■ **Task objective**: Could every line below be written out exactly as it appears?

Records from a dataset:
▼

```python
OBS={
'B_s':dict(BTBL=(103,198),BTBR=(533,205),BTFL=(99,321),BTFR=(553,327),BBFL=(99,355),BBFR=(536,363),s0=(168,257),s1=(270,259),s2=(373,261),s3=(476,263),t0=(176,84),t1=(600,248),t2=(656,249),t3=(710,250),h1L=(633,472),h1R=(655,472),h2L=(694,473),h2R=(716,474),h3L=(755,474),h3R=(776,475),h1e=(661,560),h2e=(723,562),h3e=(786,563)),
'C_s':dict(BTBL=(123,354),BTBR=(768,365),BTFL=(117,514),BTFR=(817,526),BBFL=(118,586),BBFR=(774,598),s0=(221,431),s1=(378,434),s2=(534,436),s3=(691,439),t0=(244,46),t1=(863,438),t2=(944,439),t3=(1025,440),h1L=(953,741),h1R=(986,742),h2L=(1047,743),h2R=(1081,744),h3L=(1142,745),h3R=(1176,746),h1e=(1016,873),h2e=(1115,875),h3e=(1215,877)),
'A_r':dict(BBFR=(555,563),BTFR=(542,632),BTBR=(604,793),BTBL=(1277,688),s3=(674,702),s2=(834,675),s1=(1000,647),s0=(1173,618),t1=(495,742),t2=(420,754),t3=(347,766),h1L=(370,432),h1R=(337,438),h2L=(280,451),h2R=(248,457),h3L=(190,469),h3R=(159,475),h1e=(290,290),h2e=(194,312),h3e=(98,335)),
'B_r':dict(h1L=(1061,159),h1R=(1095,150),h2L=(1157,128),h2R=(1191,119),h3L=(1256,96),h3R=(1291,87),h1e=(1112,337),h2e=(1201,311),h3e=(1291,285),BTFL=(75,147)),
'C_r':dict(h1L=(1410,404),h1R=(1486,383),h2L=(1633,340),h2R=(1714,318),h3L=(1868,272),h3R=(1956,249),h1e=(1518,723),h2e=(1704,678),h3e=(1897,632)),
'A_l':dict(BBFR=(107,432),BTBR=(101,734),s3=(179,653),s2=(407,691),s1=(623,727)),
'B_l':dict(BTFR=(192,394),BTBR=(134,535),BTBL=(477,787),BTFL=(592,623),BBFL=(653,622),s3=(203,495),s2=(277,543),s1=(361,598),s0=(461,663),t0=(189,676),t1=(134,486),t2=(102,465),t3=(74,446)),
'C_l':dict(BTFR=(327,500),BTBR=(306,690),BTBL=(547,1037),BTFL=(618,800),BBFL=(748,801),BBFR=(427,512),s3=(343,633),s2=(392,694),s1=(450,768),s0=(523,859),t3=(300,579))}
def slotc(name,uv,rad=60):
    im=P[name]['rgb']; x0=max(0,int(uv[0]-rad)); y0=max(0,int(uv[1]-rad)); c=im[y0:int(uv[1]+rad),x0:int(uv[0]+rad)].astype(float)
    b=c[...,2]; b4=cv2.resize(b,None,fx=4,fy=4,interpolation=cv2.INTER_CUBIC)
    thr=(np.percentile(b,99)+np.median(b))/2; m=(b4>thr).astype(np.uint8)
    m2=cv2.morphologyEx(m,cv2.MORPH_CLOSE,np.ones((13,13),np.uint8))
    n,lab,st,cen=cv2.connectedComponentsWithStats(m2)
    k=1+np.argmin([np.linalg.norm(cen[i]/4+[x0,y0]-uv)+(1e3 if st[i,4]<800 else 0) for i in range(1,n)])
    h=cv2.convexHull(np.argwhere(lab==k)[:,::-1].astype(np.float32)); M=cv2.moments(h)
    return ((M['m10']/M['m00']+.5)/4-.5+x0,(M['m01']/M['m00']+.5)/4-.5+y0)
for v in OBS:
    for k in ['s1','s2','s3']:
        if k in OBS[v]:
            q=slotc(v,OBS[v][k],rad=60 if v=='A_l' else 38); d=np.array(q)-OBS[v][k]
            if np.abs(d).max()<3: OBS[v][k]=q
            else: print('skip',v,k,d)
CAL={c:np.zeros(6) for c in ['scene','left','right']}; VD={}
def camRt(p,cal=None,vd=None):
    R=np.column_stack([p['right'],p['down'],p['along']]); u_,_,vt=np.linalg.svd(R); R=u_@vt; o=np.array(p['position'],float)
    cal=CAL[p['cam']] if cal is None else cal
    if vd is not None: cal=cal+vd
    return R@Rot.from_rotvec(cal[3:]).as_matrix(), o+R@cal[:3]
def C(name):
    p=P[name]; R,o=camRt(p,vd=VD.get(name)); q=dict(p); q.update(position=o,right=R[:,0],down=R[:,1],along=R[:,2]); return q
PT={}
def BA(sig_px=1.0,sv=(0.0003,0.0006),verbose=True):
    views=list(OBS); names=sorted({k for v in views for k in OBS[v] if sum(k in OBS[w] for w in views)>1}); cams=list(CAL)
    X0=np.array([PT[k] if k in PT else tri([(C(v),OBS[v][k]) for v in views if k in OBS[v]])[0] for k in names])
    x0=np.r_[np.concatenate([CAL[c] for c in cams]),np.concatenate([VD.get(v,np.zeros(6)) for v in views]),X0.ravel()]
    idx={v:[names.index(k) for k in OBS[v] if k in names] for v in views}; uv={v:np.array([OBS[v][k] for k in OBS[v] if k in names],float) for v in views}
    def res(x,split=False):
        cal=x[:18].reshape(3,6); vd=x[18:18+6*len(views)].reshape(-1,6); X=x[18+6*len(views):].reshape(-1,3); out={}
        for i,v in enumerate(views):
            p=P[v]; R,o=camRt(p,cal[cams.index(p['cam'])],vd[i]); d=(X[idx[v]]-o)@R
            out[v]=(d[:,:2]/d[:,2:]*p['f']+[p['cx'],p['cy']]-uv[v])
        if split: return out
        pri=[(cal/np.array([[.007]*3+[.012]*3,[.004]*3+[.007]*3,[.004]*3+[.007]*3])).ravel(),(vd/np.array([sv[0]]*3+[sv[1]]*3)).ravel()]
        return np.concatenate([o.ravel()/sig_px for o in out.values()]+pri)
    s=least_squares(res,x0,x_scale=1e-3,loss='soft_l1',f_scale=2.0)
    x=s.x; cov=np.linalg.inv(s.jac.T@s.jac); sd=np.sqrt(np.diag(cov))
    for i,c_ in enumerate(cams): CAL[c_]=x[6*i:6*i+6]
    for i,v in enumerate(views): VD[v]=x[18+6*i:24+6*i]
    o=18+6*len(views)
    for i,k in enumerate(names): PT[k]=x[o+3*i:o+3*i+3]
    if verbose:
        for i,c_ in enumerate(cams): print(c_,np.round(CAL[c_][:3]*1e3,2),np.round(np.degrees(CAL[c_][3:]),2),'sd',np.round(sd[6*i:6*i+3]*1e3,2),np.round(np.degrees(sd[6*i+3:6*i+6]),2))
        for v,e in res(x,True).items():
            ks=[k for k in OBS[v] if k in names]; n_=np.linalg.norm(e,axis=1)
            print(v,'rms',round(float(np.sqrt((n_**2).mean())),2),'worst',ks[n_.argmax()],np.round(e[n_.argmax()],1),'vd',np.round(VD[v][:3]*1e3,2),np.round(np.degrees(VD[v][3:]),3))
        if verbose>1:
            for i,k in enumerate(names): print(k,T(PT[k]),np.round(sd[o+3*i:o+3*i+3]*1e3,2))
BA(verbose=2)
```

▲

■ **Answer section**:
```python
OBS={
'B_s':dict(BTBL=(103,198),BTBR=(533,205),BTFL=(99,321),BTFR=(553,327),BBFL=(99,355),BBFR=(536,363),s0=(168,257),s1=(270,259),s2=(373,261),s3=(476,263),t0=(176,84),t1=(600,248),t2=(656,249),t3=(710,250),h1L=(633,472),h1R=(655,472),h2L=(694,473),h2R=(716,474),h3L=(755,474),h3R=(776,475),h1e=(661,560),h2e=(723,562),h3e=(786,563)),
'C_s':dict(BTBL=(123,354),BTBR=(768,365),BTFL=(117,514),BTFR=(817,526),BBFL=(118,586),BBFR=(774,598),s0=(221,431),s1=(378,434),s2=(534,436),s3=(691,439),t0=(244,46),t1=(863,438),t2=(944,439),t3=(1025,440),h1L=(953,741),h1R=(986,742),h2L=(1047,743),h2R=(1081,744),h3L=(1142,745),h3R=(1176,746),h1e=(1016,873),h2e=(1115,875),h3e=(1215,877)),
'A_r':dict(BBFR=(555,563),BTFR=(542,632),BTBR=(604,793),BTBL=(1277,688),s3=(674,702),s2=(834,675),s1=(1000,647),s0=(1173,618),t1=(495,742),t2=(420,754),t3=(347,766),h1L=(370,432),h1R=(337,438),h2L=(280,451),h2R=(248,457),h3L=(190,469),h3R=(159,475),h1e=(290,290),h2e=(194,312),h3e=(98,335)),
'B_r':dict(h1L=(1061,159),h1R=(1095,150),h2L=(1157,128),h2R=(1191,119),h3L=(1256,96),h3R=(1291,87),h1e=(1112,337),h2e=(1201,311),h3e=(1291,285),BTFL=(75,147)),
'C_r':dict(h1L=(1410,404),h1R=(1486,383),h2L=(1633,340),h2R=(1714,318),h3L=(1868,272),h3R=(1956,249),h1e=(1518,723),h2e=(1704,678),h3e=(1897,632)),
'A_l':dict(BBFR=(107,432),BTBR=(101,734),s3=(179,653),s2=(407,691),s1=(623,727)),
'B_l':dict(BTFR=(192,394),BTBR=(134,535),BTBL=(477,787),BTFL=(592,623),BBFL=(653,622),s3=(203,495),s2=(277,543),s1=(361,598),s0=(461,663),t0=(189,676),t1=(134,486),t2=(102,465),t3=(74,446)),
'C_l':dict(BTFR=(327,500),BTBR=(306,690),BTBL=(547,1037),BTFL=(618,800),BBFL=(748,801),BBFR=(427,512),s3=(343,633),s2=(392,694),s1=(450,768),s0=(523,859),t3=(300,579))}
def slotc(name,uv,rad=60):
    im=P[name]['rgb']; x0=max(0,int(uv[0]-rad)); y0=max(0,int(uv[1]-rad)); c=im[y0:int(uv[1]+rad),x0:int(uv[0]+rad)].astype(float)
    b=c[...,2]; b4=cv2.resize(b,None,fx=4,fy=4,interpolation=cv2.INTER_CUBIC)
    thr=(np.percentile(b,99)+np.median(b))/2; m=(b4>thr).astype(np.uint8)
    m2=cv2.morphologyEx(m,cv2.MORPH_CLOSE,np.ones((13,13),np.uint8))
    n,lab,st,cen=cv2.connectedComponentsWithStats(m2)
    k=1+np.argmin([np.linalg.norm(cen[i]/4+[x0,y0]-uv)+(1e3 if st[i,4]<800 else 0) for i in range(1,n)])
    h=cv2.convexHull(np.argwhere(lab==k)[:,::-1].astype(np.float32)); M=cv2.moments(h)
    return ((M['m10']/M['m00']+.5)/4-.5+x0,(M['m01']/M['m00']+.5)/4-.5+y0)
for v in OBS:
    for k in ['s1','s2','s3']:
        if k in OBS[v]:
            q=slotc(v,OBS[v][k],rad=60 if v=='A_l' else 38); d=np.array(q)-OBS[v][k]
            if np.abs(d).max()<3: OBS[v][k]=q
            else: print('skip',v,k,d)
CAL={c:np.zeros(6) for c in ['scene','left','right']}; VD={}
def camRt(p,cal=None,vd=None):
    R=np.column_stack([p['right'],p['down'],p['along']]); u_,_,vt=np.linalg.svd(R); R=u_@vt; o=np.array(p['position'],float)
    cal=CAL[p['cam']] if cal is None else cal
    if vd is not None: cal=cal+vd
    return R@Rot.from_rotvec(cal[3:]).as_matrix(), o+R@cal[:3]
def C(name):
    p=P[name]; R,o=camRt(p,vd=VD.get(name)); q=dict(p); q.update(position=o,right=R[:,0],down=R[:,1],along=R[:,2]); return q
PT={}
def BA(sig_px=1.0,sv=(0.0003,0.0006),verbose=True):
    views=list(OBS); names=sorted({k for v in views for k in OBS[v] if sum(k in OBS[w] for w in views)>1}); cams=list(CAL)
    X0=np.array([PT[k] if k in PT else tri([(C(v),OBS[v][k]) for v in views if k in OBS[v]])[0] for k in names])
    x0=np.r_[np.concatenate([CAL[c] for c in cams]),np.concatenate([VD.get(v,np.zeros(6)) for v in views]),X0.ravel()]
    idx={v:[names.index(k) for k in OBS[v] if k in names] for v in views}; uv={v:np.array([OBS[v][k] for k in OBS[v] if k in names],float) for v in views}
    def res(x,split=False):
        cal=x[:18].reshape(3,6); vd=x[18:18+6*len(views)].reshape(-1,6); X=x[18+6*len(views):].reshape(-1,3); out={}
        for i,v in enumerate(views):
            p=P[v]; R,o=camRt(p,cal[cams.index(p['cam'])],vd[i]); d=(X[idx[v]]-o)@R
            out[v]=(d[:,:2]/d[:,2:]*p['f']+[p['cx'],p['cy']]-uv[v])
        if split: return out
        pri=[(cal/np.array([[.007]*3+[.012]*3,[.004]*3+[.007]*3,[.004]*3+[.007]*3])).ravel(),(vd/np.array([sv[0]]*3+[sv[1]]*3)).ravel()]
        return np.concatenate([o.ravel()/sig_px for o in out.values()]+pri)
    s=least_squares(res,x0,x_scale=1e-3,loss='soft_l1',f_scale=2.0)
    x=s.x; cov=np.linalg.inv(s.jac.T@s.jac); sd=np.sqrt(np.diag(cov))
    for i,c_ in enumerate(cams): CAL[c_]=x[6*i:6*i+6]
    for i,v in enumerate(views): VD[v]=x[18+6*i:24+6*i]
    o=18+6*len(views)
    for i,k in enumerate(names): PT[k]=x[o+3*i:o+3*i+3]
    if verbose:
        for i,c_ in enumerate(cams): print(c_,np.round(CAL[c_][:3]*1e3,2),np.round(np.degrees(CAL[c_][3:]),2),'sd',np.round(sd[6*i:6*i+3]*1e3,2),np.round(np.degrees(sd[6*i+3:6*i+6]),2))
        for v,e in res(x,True).items():
            ks=[k for k in OBS[v] if k in names]; n_=np.linalg.norm(e,axis=1)
            print(v,'rms',round(float(np.sqrt((n_**2).mean())),2),'worst',ks[n_.argmax()],np.round(e[n_.argmax()],1),'vd',np.round(VD[v][:3]*1e3,2),np.round(np.degrees(VD[v][3:]),3))
        if verbose>1:
            for i,k in enumerate(names): print(k,T(PT[k]),np.round(sd[o+3*i:o+3*i+3]*1e3,2))
BA(verbose=2)
```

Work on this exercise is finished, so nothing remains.